Nineteen children in Minneapolis have been shot this year, an increase of 171% over the same period in 2020. Their relatives wonder where the protesters are. “Why ain’t nobody mad about a 10-year-old, my grandson, fighting for his life?” asked Sharrie Jennings, Ladavionne’s grandmother, at a May 17 mayoral event. “Because a cop didn’t shoot him, is that why?” Ms. Jennings warned of “a deadly summer” for kids if the mayor and police chief don’t “step up.” Later that day, Aniya Allen, 6, was caught in a shootout between rival gangs while in her mother’s car. Aniya died on May 19.

This increase in violence can only be due to the Black Lives Matter movement and the anti-police agitation that left-wing politicians and activists have eagerly promoted. There is, of course, no accountability in the liberal press, but who knows? There might be accountability at the polls in 2022.

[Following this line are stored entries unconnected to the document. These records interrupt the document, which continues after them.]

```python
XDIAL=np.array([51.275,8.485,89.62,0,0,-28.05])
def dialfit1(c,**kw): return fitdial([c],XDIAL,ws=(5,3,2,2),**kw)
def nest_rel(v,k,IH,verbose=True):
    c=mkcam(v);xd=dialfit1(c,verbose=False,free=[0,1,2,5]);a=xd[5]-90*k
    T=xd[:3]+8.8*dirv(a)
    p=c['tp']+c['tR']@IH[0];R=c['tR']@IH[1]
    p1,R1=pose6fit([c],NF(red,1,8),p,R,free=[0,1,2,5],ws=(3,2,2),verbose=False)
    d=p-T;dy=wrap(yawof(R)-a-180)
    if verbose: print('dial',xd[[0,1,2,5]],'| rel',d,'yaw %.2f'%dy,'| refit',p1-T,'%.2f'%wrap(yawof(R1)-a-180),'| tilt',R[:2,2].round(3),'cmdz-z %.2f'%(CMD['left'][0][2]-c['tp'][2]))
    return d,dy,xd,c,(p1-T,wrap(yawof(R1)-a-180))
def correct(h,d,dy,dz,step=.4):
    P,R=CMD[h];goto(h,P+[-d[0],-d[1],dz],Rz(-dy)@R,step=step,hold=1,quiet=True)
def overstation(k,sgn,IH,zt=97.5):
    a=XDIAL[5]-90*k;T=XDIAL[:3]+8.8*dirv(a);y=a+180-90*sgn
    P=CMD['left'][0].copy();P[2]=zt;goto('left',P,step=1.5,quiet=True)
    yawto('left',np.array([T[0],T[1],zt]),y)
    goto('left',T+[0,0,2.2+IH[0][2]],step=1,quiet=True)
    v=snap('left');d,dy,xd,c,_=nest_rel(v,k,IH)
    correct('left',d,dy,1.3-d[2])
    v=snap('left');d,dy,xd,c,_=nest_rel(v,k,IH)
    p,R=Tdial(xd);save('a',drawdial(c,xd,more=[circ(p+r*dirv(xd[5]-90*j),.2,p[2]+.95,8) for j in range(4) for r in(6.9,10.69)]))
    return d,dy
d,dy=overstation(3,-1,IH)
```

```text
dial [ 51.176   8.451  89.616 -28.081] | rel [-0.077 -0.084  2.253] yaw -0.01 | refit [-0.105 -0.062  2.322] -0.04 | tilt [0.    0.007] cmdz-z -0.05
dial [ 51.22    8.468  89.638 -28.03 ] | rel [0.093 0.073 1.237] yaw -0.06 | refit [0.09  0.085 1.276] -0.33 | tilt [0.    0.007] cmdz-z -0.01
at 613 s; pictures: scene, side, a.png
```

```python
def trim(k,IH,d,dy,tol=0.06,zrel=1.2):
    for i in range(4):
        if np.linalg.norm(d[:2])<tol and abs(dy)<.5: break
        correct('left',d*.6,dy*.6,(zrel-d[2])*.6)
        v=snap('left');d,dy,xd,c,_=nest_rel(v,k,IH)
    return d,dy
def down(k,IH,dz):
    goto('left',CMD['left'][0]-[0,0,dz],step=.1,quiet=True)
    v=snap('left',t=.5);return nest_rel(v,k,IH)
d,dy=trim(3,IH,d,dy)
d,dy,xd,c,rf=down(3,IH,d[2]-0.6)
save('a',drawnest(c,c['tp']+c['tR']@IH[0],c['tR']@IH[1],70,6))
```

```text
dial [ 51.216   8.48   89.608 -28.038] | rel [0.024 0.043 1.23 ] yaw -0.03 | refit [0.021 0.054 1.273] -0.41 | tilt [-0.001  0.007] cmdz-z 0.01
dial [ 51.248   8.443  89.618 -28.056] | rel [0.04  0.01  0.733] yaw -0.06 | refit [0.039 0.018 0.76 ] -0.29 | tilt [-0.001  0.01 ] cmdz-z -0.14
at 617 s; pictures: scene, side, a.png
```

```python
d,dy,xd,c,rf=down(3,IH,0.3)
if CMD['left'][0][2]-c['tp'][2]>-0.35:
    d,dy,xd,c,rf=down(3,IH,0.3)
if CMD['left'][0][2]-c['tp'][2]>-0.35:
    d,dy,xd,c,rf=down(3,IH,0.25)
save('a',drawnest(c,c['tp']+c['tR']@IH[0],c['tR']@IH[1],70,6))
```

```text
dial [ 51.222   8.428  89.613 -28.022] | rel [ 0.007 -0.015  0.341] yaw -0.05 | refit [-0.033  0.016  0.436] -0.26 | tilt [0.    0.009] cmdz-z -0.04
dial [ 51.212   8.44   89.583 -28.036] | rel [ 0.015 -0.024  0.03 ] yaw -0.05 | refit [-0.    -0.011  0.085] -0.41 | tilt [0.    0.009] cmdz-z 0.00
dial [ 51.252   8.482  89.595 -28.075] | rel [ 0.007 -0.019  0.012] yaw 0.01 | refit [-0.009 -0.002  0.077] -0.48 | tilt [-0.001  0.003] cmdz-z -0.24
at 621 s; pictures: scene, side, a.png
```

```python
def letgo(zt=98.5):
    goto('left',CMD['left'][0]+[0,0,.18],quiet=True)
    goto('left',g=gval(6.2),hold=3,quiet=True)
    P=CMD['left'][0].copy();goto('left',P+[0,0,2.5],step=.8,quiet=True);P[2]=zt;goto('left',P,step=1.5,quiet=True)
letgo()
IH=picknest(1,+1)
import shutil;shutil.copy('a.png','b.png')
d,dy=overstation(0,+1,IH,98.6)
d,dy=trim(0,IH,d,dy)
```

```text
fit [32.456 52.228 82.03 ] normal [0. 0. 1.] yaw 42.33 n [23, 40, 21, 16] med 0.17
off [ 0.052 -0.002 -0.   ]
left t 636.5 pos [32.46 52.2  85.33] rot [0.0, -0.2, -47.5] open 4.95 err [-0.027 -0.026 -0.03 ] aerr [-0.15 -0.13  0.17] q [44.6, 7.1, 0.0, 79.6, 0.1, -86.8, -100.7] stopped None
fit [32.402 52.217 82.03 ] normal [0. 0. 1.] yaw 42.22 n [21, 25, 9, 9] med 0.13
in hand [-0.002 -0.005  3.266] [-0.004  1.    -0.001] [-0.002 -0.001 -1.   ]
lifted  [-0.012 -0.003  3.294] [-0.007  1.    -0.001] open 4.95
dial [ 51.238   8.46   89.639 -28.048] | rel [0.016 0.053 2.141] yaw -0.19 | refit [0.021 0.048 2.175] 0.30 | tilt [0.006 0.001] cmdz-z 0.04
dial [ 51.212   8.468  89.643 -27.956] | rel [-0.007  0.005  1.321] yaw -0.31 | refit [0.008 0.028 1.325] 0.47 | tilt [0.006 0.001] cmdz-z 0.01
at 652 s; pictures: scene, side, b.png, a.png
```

But that’s not all. Above and beyond Minneapolis’s appalling crime statistics, there is a broader breakdown in social norms, in law and order. What used to be unthinkable has, over the past year, become not only thinkable but a daily reality.

Thus, lawless elements are drag racing on the city’s streets, cheered on by big crowds and apparently immune to arrest, as law enforcement retreats in response to hostility from the local political establishment. One such drag race recently culminated in a fiery crash in a tunnel used daily by many thousands of Minnesotans that was captured on camera. A couple of people burned alive.

In addition to drag racing, there is something called “burnouts.” Late last Saturday night, a big crowd–it looks to me like a couple thousand people–gathered in South Minneapolis to watch cars doing burnouts at a major Minneapolis intersection, Lake St. and Lyndale Avenue. This is not a slum, but rather the heart of “Uptown,” which historically has been one of Minneapolis’s main entertainment and retail districts. And yet large numbers of lawless individuals illegally blocked traffic on both major thoroughfares, in both directions. The festivities ended only when a car doing a burnout, whatever that is, inadvertently skidded into the crowd, sending at least one victim to a hospital. Personally, I find this video more shocking than an increase in gang violence:


A certain level of shared assumptions and values is necessary for any society to exist successfully. I don’t think that has been an issue in the U.S. since the end of the Civil War, until now.

Today, our establishment–the Biden administration and the federal Administrative State, state and municipal governments in places like Minnesota, the press, academia and K-12 education, the entertainment industry, most of big business including Big Tech, and other establishment forces, are all aligned behind an agenda that is deeply divisive. Not only divisive, but essentially anti-American.

Has any country ever survived, let alone prospered, when led by elites that hate their own country? I doubt it. The City of Minneapolis is a pretty good guide to where the Left’s anti-American, anti-civilization policies are taking us.